Restaurantes, nem se fala. Para o comensal exigente, o SoHo é um prato feito, porque em ¾ de milha quadrado come-se bem como em poucos lugares do mundo. Uma vantagem : está tudo condensado nestes poucos quarteirões. A grande maioria dos estabelecimentos capricha na apresentação da fachada, com toldos coloridos e bandeiras, janelões ou vidraças que vão até o chão,  se abrem para a calçada e possibilitam a clientela a sentar-se em pequenas mesas como se estivessem numa vitrine ou num palco. O esporte favorito, na hora das refeições, é ficar olhando para a rua e admirando o movimento.

Adicionar legenda
O comércio fecha em torno das sete e abre aos domingos. Algumas lojas, no entanto, têm dias específicos para um late closing (fechamento tardio), quando permanecem abertas até às 9 ou 10 da noite. Mesmo terminado o horário das compras, o movimento de pedestres nas ruas continua. Ninguém parece ter pressa de voltar para casa.  Os restaurantes, que tinham se esvaziados após o almoço, vão ficando novamente repletos - está na hora do happy hour, que acontece ao pé da letra neste bairro, e em vários lugares ao mesmo tempo. De maneira convencional ou à la SoHo - tomando uma sopa de legumes sentado na calçada na frente do Fanelli’s, ou do outro lado da rua, bebericando uma taça de champagne francês no sofisticado bar do The Mercer, onde a cor preta e cinza escura predomina em todos os trajes masculinos e femininos. E’ o final do expediente, quando emergem aqueles novaiorquinos da uptown Manhattan que, ao largar o trabalho, vêm tomar um drinque no ambiente boêmio do SoHo antes do jantar. Passam de um café para  um bistrô, do bistrô para outro bar, até se estabelecerem definitivamente em algum restaurante para jantar. A partir de uma determinada hora, digamos em torno das 9 e meia, não sobra mais espaço em canto nenhum, até mesmo para ficar em pé. E, assim, as ruas vão se esvaziando lentamente...




Mesa no The Kitchen
O The Mercer é um estabelecimento que merece as suas estrelas, não apenas pelo serviço primoroso, como graças à decoração original. No lobby, imensos  e confortáveis sofás pretos são emoldurados por uma extensa biblioteca, dando ao ambiente um  aconchego inusitado para um hotel. E’ como se você estivesse na sala de visitas de um amigo. As pessoas, hóspedes ou não, costumam sentar-se para ler jornais, conversar ou tomar um café. Ali dentro transita o que há de gente bonita e bem vestida, gente que costuma aportar lá em torno das 6 da tarde, logo após o expediente. Tomam drinques no bar, batem um papo e esticam no The Kitchen, o restaurante do hotel, que se encontra no subsolo. 

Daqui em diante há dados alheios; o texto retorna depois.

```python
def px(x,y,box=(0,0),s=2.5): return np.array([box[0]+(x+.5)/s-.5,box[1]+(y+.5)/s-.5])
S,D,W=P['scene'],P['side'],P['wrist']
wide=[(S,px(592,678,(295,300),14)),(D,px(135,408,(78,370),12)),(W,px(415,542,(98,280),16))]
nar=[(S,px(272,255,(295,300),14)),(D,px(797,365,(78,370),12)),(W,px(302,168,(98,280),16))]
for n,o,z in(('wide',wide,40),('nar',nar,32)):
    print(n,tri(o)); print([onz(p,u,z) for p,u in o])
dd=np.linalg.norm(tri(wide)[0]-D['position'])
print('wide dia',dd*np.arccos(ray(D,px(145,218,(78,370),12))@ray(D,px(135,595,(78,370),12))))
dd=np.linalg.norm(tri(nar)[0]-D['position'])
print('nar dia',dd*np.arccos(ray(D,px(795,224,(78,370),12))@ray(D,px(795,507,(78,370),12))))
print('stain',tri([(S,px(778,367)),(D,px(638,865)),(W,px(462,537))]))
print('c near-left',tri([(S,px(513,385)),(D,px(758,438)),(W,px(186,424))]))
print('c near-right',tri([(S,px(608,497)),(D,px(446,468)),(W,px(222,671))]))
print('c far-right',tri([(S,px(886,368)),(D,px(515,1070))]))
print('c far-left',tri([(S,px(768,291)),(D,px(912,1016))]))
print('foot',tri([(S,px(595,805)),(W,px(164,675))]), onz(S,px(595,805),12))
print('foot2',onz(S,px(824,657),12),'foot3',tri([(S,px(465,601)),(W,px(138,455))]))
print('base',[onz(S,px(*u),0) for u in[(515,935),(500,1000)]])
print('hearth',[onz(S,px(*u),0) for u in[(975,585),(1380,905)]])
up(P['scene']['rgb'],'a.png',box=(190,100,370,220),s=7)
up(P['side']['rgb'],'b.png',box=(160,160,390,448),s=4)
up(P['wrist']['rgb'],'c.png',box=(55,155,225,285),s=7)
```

 Embora com diárias salgadas, de longe o hotel é o mais bem localizado. Mas, o único defeito são os quartos virados para a Mercer St. ou a Prince St.,  pois de madrugada o barulho dos caminhões de recolhimento de lixo perturbam o sono. Mesmo deixando de ter a fachada do museu Guggeinheim como vista, peça para ficar num dos quartos virados para o courtyard ( pátio interno), bem silenciosos.